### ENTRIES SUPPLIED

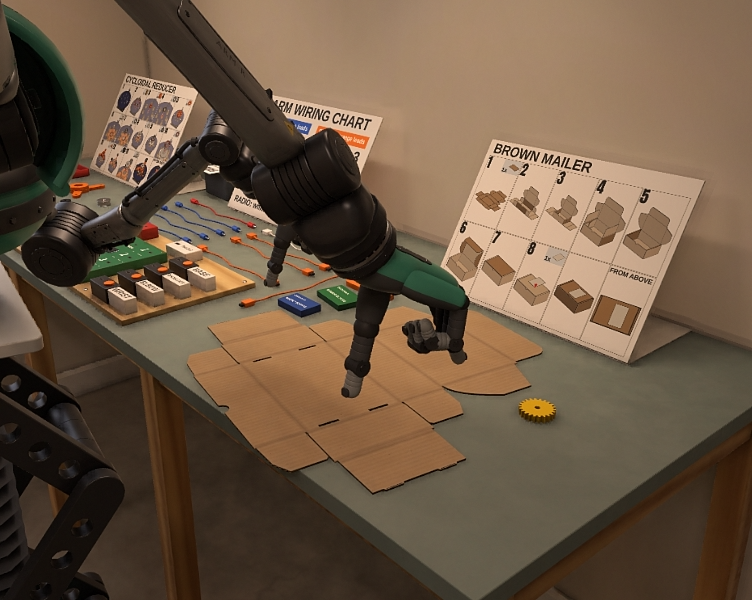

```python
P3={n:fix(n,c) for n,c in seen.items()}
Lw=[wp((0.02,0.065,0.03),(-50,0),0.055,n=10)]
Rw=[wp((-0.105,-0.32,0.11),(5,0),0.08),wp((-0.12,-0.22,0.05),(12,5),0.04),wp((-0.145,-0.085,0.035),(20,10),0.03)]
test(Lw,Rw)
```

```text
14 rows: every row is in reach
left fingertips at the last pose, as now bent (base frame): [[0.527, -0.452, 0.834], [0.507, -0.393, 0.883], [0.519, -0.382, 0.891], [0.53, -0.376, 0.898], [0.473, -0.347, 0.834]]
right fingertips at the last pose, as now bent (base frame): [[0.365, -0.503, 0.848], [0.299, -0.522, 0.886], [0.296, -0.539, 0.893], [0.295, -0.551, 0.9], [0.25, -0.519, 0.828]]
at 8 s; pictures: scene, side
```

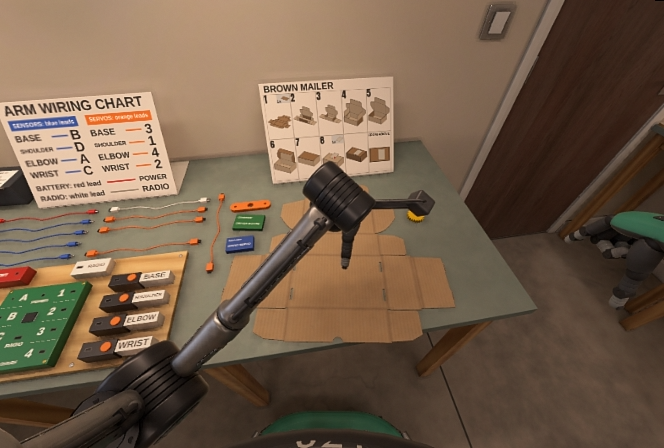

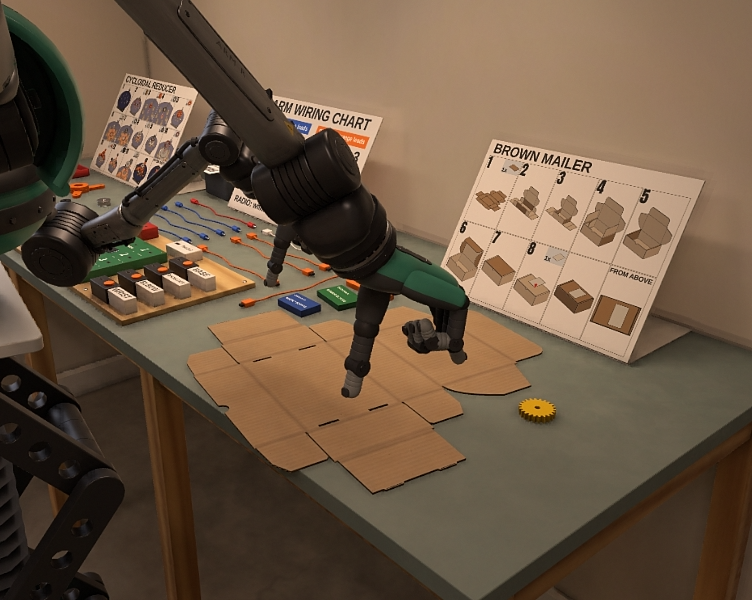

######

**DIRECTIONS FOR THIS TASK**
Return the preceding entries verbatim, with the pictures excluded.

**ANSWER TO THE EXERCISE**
```python
P3={n:fix(n,c) for n,c in seen.items()}
Lw=[wp((0.02,0.065,0.03),(-50,0),0.055,n=10)]
Rw=[wp((-0.105,-0.32,0.11),(5,0),0.08),wp((-0.12,-0.22,0.05),(12,5),0.04),wp((-0.145,-0.085,0.035),(20,10),0.03)]
test(Lw,Rw)
```

```text
14 rows: every row is in reach
left fingertips at the last pose, as now bent (base frame): [[0.527, -0.452, 0.834], [0.507, -0.393, 0.883], [0.519, -0.382, 0.891], [0.53, -0.376, 0.898], [0.473, -0.347, 0.834]]
right fingertips at the last pose, as now bent (base frame): [[0.365, -0.503, 0.848], [0.299, -0.522, 0.886], [0.296, -0.539, 0.893], [0.295, -0.551, 0.9], [0.25, -0.519, 0.828]]
at 8 s; pictures: scene, side
```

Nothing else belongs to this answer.